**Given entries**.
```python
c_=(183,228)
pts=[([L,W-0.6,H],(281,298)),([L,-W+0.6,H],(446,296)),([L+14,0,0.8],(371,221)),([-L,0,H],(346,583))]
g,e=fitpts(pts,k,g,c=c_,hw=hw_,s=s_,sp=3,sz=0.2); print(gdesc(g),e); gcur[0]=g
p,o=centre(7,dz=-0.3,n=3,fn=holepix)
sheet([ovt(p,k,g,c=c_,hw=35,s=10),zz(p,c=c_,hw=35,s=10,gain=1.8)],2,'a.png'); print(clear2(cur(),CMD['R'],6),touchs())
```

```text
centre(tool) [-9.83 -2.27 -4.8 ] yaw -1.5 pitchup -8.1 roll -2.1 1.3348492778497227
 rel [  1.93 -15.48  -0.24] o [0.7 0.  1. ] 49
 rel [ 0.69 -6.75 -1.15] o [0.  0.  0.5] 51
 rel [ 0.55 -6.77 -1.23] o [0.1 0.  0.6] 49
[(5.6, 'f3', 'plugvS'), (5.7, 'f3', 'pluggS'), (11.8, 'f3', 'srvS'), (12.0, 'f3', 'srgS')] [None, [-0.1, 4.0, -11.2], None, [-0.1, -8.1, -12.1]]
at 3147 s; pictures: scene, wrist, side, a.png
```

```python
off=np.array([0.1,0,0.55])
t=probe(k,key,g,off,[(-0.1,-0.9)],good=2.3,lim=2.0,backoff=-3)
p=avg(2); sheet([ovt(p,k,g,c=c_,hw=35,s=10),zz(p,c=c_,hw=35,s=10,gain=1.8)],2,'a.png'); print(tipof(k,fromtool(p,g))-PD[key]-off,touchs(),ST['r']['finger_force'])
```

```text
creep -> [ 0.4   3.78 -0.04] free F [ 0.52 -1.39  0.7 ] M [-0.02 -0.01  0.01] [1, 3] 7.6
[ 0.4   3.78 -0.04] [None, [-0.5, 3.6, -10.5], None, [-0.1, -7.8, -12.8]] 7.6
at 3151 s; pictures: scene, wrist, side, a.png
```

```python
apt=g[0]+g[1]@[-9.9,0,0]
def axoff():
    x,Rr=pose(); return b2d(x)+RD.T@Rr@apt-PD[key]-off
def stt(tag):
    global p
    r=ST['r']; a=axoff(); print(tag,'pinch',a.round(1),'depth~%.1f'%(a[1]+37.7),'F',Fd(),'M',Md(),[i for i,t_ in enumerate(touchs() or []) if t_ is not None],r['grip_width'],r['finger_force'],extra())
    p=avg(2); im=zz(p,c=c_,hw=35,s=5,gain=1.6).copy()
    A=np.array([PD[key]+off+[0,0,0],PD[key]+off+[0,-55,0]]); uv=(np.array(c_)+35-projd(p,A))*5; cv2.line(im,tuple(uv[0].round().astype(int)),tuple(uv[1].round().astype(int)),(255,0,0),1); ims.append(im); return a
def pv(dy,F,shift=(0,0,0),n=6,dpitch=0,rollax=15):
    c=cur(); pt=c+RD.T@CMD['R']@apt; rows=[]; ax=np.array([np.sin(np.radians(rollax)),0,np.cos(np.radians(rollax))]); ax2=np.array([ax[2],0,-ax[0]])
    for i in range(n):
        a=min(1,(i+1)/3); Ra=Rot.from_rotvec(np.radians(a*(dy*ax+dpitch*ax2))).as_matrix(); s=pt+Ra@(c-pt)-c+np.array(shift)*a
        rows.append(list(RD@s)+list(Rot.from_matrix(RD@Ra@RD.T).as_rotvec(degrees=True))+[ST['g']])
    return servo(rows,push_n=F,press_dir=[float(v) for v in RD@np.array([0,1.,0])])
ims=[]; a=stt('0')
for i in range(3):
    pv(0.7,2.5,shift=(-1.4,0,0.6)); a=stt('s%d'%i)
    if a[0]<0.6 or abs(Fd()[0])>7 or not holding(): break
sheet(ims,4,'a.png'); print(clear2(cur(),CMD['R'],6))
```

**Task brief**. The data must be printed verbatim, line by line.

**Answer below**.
```python
c_=(183,228)
pts=[([L,W-0.6,H],(281,298)),([L,-W+0.6,H],(446,296)),([L+14,0,0.8],(371,221)),([-L,0,H],(346,583))]
g,e=fitpts(pts,k,g,c=c_,hw=hw_,s=s_,sp=3,sz=0.2); print(gdesc(g),e); gcur[0]=g
p,o=centre(7,dz=-0.3,n=3,fn=holepix)
sheet([ovt(p,k,g,c=c_,hw=35,s=10),zz(p,c=c_,hw=35,s=10,gain=1.8)],2,'a.png'); print(clear2(cur(),CMD['R'],6),touchs())
```

```text
centre(tool) [-9.83 -2.27 -4.8 ] yaw -1.5 pitchup -8.1 roll -2.1 1.3348492778497227
 rel [  1.93 -15.48  -0.24] o [0.7 0.  1. ] 49
 rel [ 0.69 -6.75 -1.15] o [0.  0.  0.5] 51
 rel [ 0.55 -6.77 -1.23] o [0.1 0.  0.6] 49
[(5.6, 'f3', 'plugvS'), (5.7, 'f3', 'pluggS'), (11.8, 'f3', 'srvS'), (12.0, 'f3', 'srgS')] [None, [-0.1, 4.0, -11.2], None, [-0.1, -8.1, -12.1]]
at 3147 s; pictures: scene, wrist, side, a.png
```

```python
off=np.array([0.1,0,0.55])
t=probe(k,key,g,off,[(-0.1,-0.9)],good=2.3,lim=2.0,backoff=-3)
p=avg(2); sheet([ovt(p,k,g,c=c_,hw=35,s=10),zz(p,c=c_,hw=35,s=10,gain=1.8)],2,'a.png'); print(tipof(k,fromtool(p,g))-PD[key]-off,touchs(),ST['r']['finger_force'])
```

```text
creep -> [ 0.4   3.78 -0.04] free F [ 0.52 -1.39  0.7 ] M [-0.02 -0.01  0.01] [1, 3] 7.6
[ 0.4   3.78 -0.04] [None, [-0.5, 3.6, -10.5], None, [-0.1, -7.8, -12.8]] 7.6
at 3151 s; pictures: scene, wrist, side, a.png
```

```python
apt=g[0]+g[1]@[-9.9,0,0]
def axoff():
    x,Rr=pose(); return b2d(x)+RD.T@Rr@apt-PD[key]-off
def stt(tag):
    global p
    r=ST['r']; a=axoff(); print(tag,'pinch',a.round(1),'depth~%.1f'%(a[1]+37.7),'F',Fd(),'M',Md(),[i for i,t_ in enumerate(touchs() or []) if t_ is not None],r['grip_width'],r['finger_force'],extra())
    p=avg(2); im=zz(p,c=c_,hw=35,s=5,gain=1.6).copy()
    A=np.array([PD[key]+off+[0,0,0],PD[key]+off+[0,-55,0]]); uv=(np.array(c_)+35-projd(p,A))*5; cv2.line(im,tuple(uv[0].round().astype(int)),tuple(uv[1].round().astype(int)),(255,0,0),1); ims.append(im); return a
def pv(dy,F,shift=(0,0,0),n=6,dpitch=0,rollax=15):
    c=cur(); pt=c+RD.T@CMD['R']@apt; rows=[]; ax=np.array([np.sin(np.radians(rollax)),0,np.cos(np.radians(rollax))]); ax2=np.array([ax[2],0,-ax[0]])
    for i in range(n):
        a=min(1,(i+1)/3); Ra=Rot.from_rotvec(np.radians(a*(dy*ax+dpitch*ax2))).as_matrix(); s=pt+Ra@(c-pt)-c+np.array(shift)*a
        rows.append(list(RD@s)+list(Rot.from_matrix(RD@Ra@RD.T).as_rotvec(degrees=True))+[ST['g']])
    return servo(rows,push_n=F,press_dir=[float(v) for v in RD@np.array([0,1.,0])])
ims=[]; a=stt('0')
for i in range(3):
    pv(0.7,2.5,shift=(-1.4,0,0.6)); a=stt('s%d'%i)
    if a[0]<0.6 or abs(Fd()[0])>7 or not holding(): break
sheet(ims,4,'a.png'); print(clear2(cur(),CMD['R'],6))
```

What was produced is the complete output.